Given $n$ closed intervals $[l_i, r_i]$, the objective is to determine the cardinality of the set ${\sum_{i=1}^{n} x_i^2 \mid x_i \in \mathbb{Z}, l_i \leq x_i \leq r_i}$.

Assuming $n \leq 100$ and $r_i \leq 100$, the maximum possible sum is bounded by $10^6$. This permits a state-compression approach using bitsets, where each bit represents the achievability of a specific sum value.

State Represantation

Maintain a bitset reachable where the $k$-th bit is set to 1 if sum $k$ can be formed using the intervals processed so far.
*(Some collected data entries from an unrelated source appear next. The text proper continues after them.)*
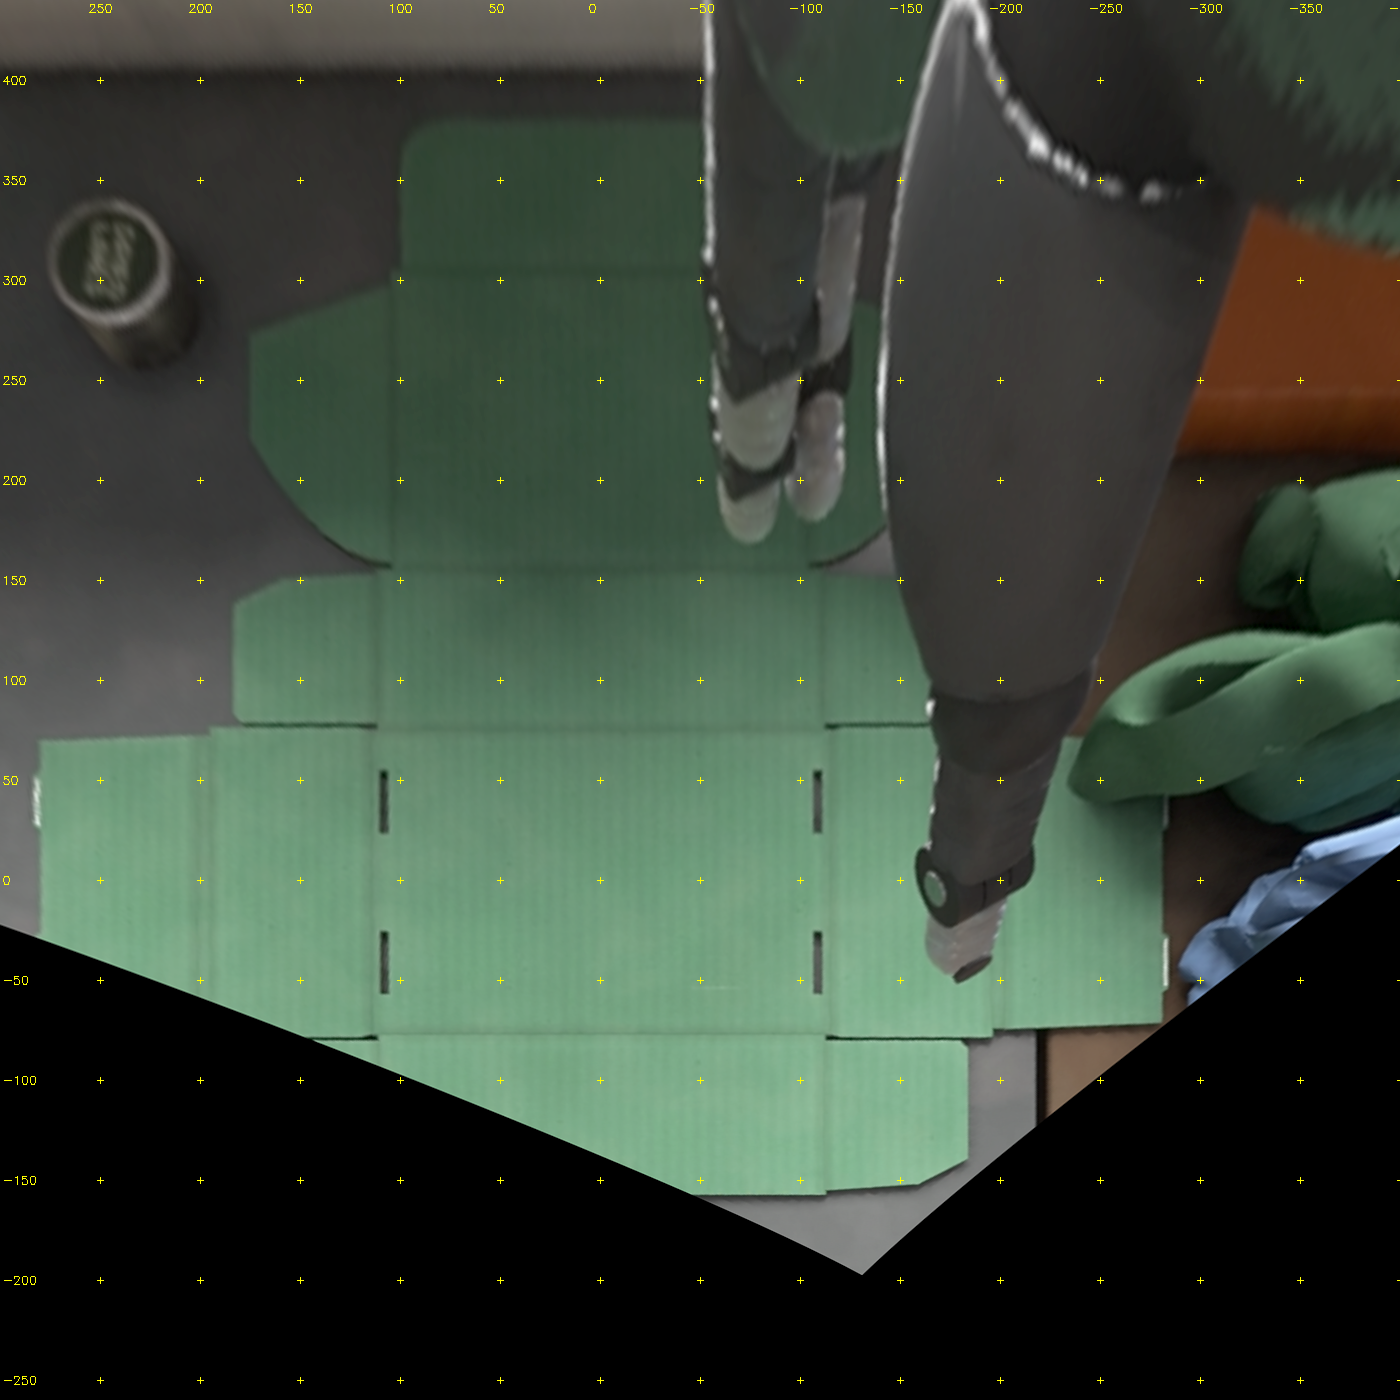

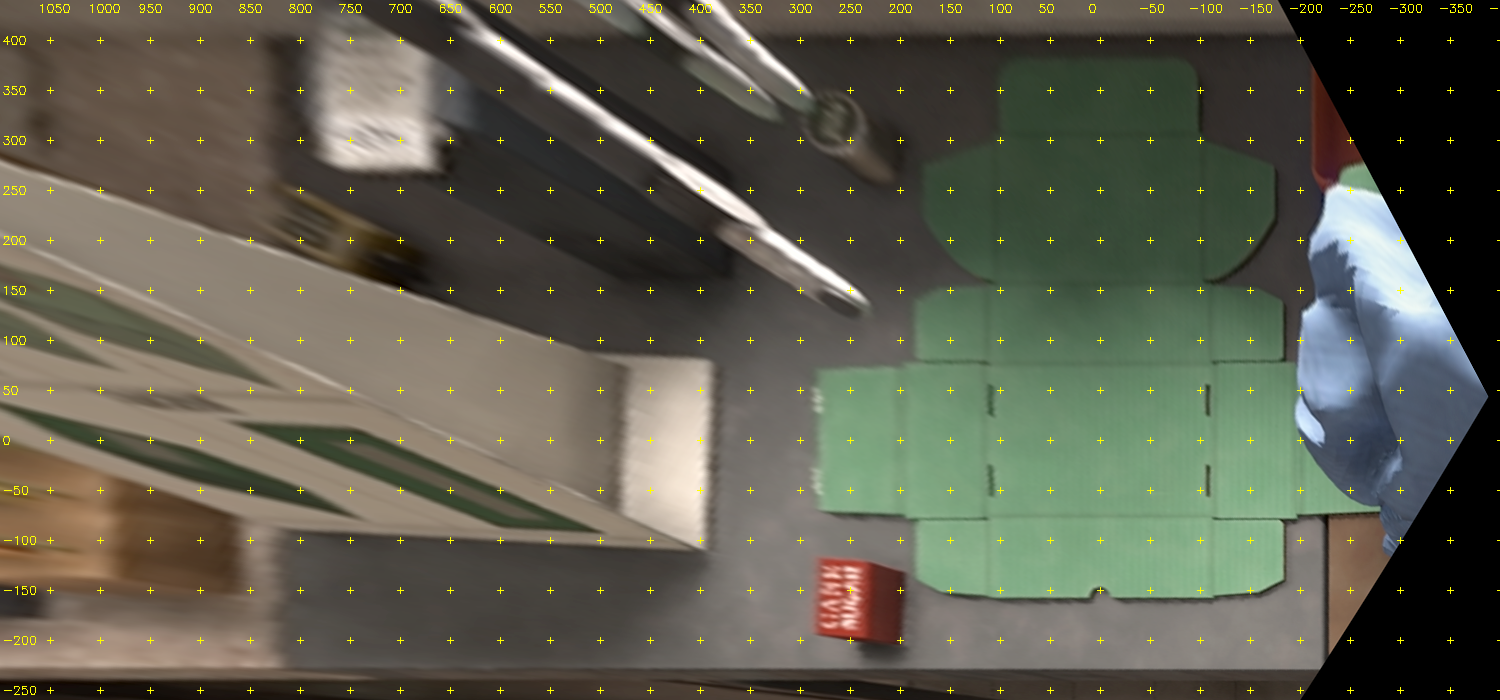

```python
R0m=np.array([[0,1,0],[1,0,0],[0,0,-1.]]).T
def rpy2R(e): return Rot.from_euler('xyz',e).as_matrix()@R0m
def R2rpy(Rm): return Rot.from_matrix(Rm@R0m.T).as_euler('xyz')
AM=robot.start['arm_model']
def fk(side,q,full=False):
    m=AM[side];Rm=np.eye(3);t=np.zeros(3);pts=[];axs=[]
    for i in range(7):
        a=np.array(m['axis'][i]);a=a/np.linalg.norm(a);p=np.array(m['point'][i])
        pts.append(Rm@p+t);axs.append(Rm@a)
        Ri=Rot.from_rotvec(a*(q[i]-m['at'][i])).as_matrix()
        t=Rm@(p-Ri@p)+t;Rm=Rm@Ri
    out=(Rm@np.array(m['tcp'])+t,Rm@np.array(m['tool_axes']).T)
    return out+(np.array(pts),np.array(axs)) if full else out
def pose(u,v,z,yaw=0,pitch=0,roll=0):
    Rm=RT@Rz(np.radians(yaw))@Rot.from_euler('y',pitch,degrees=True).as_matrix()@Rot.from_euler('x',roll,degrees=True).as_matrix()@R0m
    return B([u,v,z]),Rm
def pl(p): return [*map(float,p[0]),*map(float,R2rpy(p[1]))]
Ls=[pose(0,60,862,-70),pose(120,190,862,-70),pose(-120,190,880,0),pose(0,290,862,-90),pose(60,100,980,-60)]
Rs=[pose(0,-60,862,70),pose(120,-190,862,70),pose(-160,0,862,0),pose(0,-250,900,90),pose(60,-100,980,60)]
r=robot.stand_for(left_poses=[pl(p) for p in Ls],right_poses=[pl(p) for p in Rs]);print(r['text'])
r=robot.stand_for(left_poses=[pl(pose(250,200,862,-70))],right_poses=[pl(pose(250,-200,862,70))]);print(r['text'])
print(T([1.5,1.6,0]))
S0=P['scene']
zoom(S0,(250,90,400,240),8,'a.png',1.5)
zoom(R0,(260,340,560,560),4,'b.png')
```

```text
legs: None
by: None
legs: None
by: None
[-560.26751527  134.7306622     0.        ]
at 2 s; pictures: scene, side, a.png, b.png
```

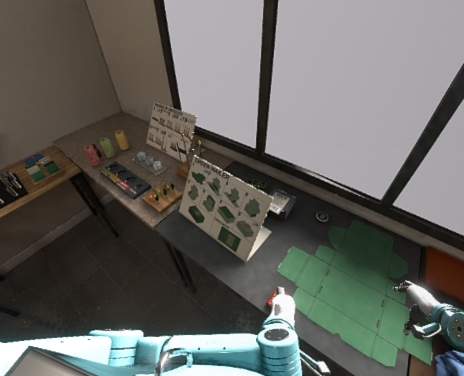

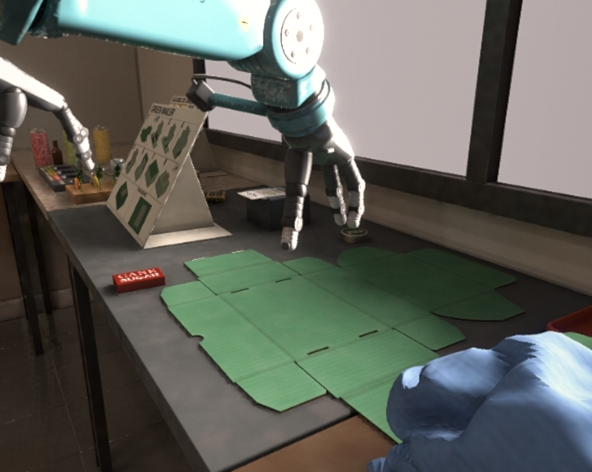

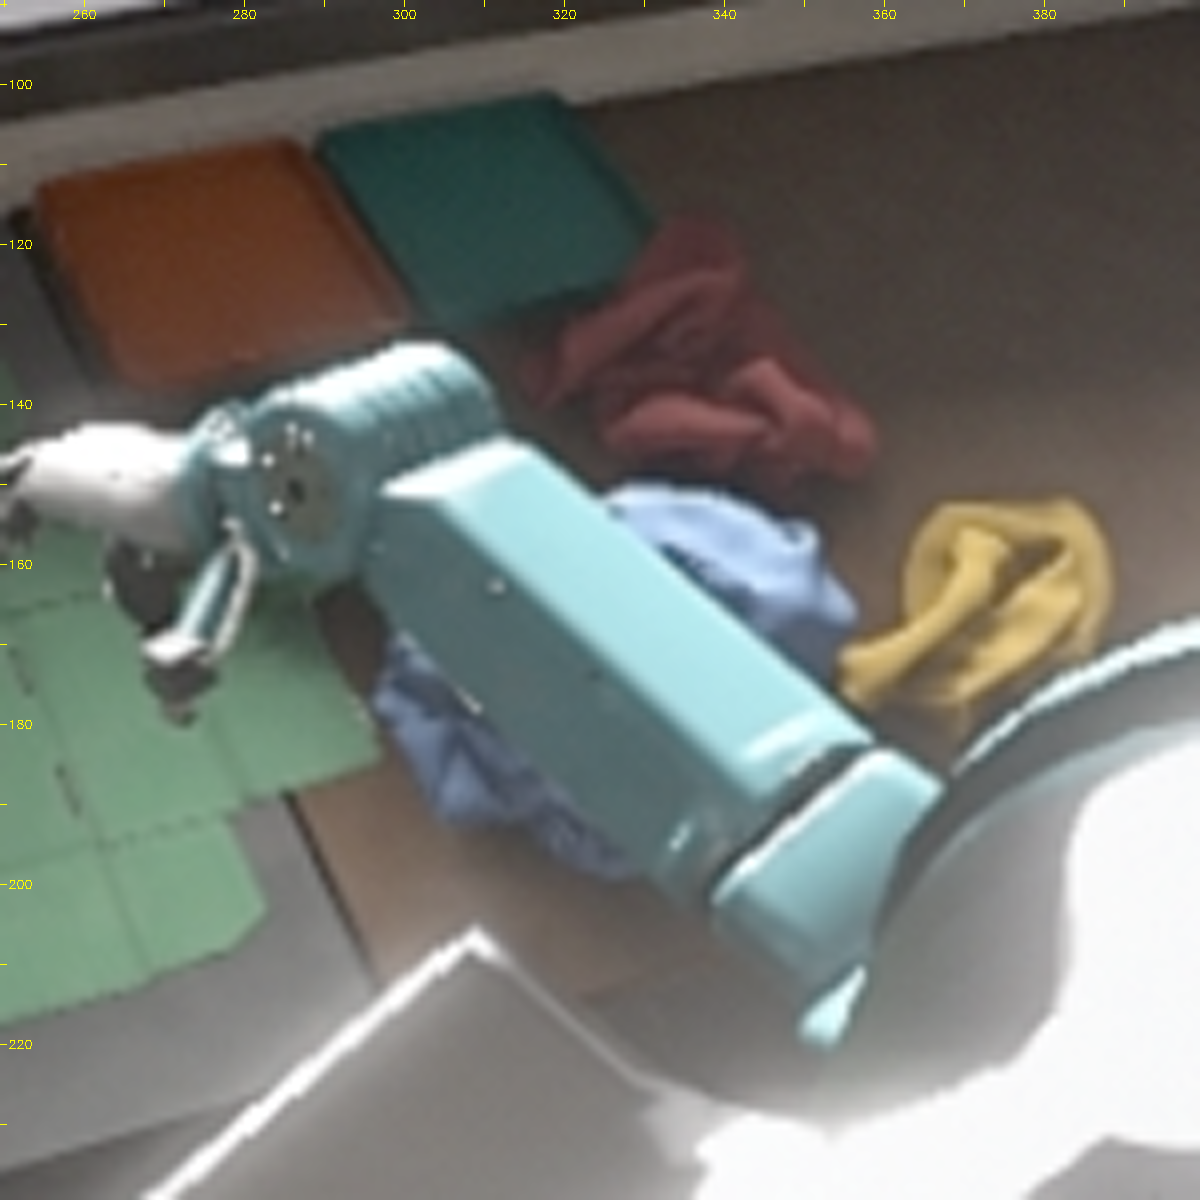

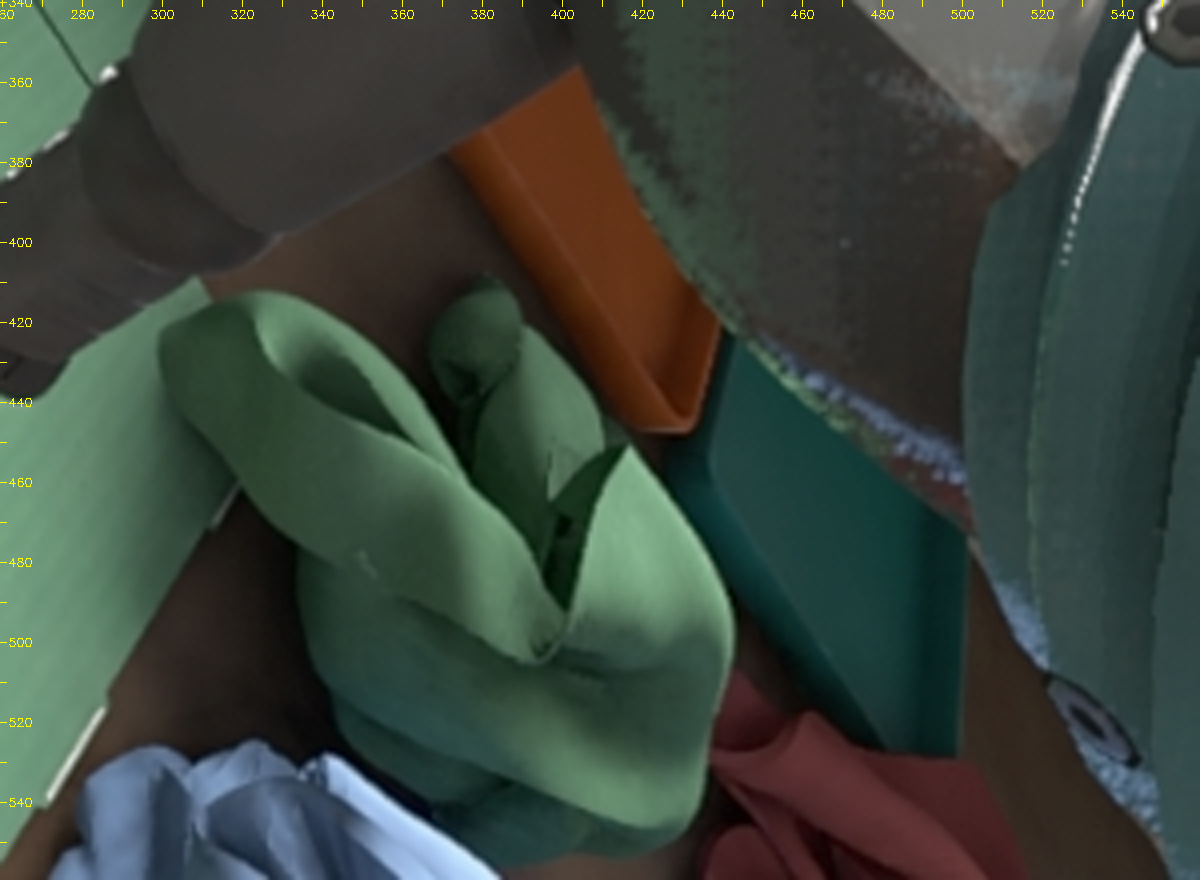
Initialize reachable[0] = 1 to indicate that sum 0 is achievable before processing any intervals.

Transition Mechanism

For each interval $[l, r]$, compute a new bitset next by aggrgeating all possible contributions: $$ \text{next} = \bigvee_{x=l}^{r} (\text{reachable} \ll x^2) $$ The left shift operation << effectively adds $x^2$ to all previously achievable sums, while the bitwise OR accumulates all possibilities across the valid range.

Implementation

#include <bits/stdc++.h>
using namespace std;

int main() {
    ios::sync_with_stdio(false);
    cin.tie(nullptr);
    
    int n;
    cin >> n;
    
    vector<pair<int, int>> ranges(n);
    for (auto& [lo, hi] : ranges) {
        cin >> lo >> hi;
    }
    
    const int MAX_TOTAL = 100 * 100 * 100;  // 1e6 upper bound
    bitset<MAX_TOTAL + 1> prev_state, next_state;
    prev_state[0] = 1;  // Base case: zero sum with zero elements
    
    for (const auto& [lo, hi] : ranges) {
        next_state.reset();
        for (int val = lo; val <= hi; ++val) {
            int square = val * val;
            next_state |= (prev_state << square);
        }
        prev_state = next_state;
    }
    
    cout << prev_state.count() << '\n';
    return 0;
}

Complexity Anaylsis

• Time: $O(n \cdot w \cdot S / 64)$, where $w$ is the average interval width and $S$ is the maximum sum. The factor of 64 reflects the hardware-level parallelism of bitset operations on 64-bit words.
• Space: $O(S)$ bits, approximately $10^6$ bits ($\sim$125 KB), using the rolling array optimization to avoid storing all $n$ intermediate states.

Example Trace

Consider intervals $[1, 2]$ and $[2, 3]$:

1. Initial: reachable = ${0}$
2. After $[1,2]$: Adding $1^2=1$ and $2^2=4$ yields achievable sums ${1, 4}$
3. After $[2,3]$:
   • Adding $2^2=4$ to previous sums: ${5, 8}$
   • Adding $3^2=9$ to previous sums: ${10, 13}$
   • Union: ${5, 8, 10, 13}$

The final count is 4 distinct values.